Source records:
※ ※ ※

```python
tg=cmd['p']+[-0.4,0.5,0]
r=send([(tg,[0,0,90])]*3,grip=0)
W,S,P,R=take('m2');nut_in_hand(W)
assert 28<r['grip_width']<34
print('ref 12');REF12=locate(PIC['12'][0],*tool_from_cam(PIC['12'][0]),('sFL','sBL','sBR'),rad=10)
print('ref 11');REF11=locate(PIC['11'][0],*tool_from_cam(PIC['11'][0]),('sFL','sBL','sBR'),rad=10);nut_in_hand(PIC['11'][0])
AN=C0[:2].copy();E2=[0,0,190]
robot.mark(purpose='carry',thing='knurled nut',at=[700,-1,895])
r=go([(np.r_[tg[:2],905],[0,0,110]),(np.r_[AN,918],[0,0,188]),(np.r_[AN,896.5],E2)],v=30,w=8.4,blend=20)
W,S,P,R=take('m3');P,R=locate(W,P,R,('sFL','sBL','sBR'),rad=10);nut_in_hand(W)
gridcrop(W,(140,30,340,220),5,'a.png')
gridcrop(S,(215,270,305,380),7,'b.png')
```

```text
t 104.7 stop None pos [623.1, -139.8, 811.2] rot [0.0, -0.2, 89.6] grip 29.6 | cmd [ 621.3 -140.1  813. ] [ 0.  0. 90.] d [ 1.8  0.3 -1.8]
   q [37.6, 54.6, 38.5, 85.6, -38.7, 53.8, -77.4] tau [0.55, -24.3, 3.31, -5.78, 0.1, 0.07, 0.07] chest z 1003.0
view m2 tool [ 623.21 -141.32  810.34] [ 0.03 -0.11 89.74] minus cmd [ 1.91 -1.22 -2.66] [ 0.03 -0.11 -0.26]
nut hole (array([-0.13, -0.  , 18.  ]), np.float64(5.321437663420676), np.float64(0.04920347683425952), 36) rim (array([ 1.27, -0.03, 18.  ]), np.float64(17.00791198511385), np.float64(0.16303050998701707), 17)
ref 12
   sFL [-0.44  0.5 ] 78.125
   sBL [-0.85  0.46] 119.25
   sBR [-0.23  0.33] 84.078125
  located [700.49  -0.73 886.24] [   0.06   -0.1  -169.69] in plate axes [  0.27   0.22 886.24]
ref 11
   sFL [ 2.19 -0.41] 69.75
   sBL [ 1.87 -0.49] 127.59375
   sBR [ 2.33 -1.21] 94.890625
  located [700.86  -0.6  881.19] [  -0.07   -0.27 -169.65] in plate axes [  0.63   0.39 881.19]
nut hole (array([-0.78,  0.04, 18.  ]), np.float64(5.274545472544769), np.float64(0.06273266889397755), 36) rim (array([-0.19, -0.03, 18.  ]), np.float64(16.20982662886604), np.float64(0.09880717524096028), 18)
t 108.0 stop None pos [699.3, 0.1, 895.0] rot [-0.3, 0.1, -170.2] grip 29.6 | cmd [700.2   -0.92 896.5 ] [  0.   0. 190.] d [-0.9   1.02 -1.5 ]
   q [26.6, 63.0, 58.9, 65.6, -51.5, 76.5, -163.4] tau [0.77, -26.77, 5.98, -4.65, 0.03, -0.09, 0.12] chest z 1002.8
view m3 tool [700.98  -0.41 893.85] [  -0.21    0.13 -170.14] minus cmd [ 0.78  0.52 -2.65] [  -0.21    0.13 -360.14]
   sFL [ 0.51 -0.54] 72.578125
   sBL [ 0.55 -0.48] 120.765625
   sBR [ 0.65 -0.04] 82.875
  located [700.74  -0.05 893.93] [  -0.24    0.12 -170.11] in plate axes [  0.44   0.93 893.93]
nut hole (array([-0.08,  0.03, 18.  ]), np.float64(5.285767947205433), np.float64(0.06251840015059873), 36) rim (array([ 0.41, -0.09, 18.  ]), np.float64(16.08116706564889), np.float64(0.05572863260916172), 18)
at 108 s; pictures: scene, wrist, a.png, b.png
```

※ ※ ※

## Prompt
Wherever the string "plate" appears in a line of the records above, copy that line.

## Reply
  located [700.49  -0.73 886.24] [   0.06   -0.1  -169.69] in plate axes [  0.27   0.22 886.24]
  located [700.86  -0.6  881.19] [  -0.07   -0.27 -169.65] in plate axes [  0.63   0.39 881.19]
  located [700.74  -0.05 893.93] [  -0.24    0.12 -170.11] in plate axes [  0.44   0.93 893.93]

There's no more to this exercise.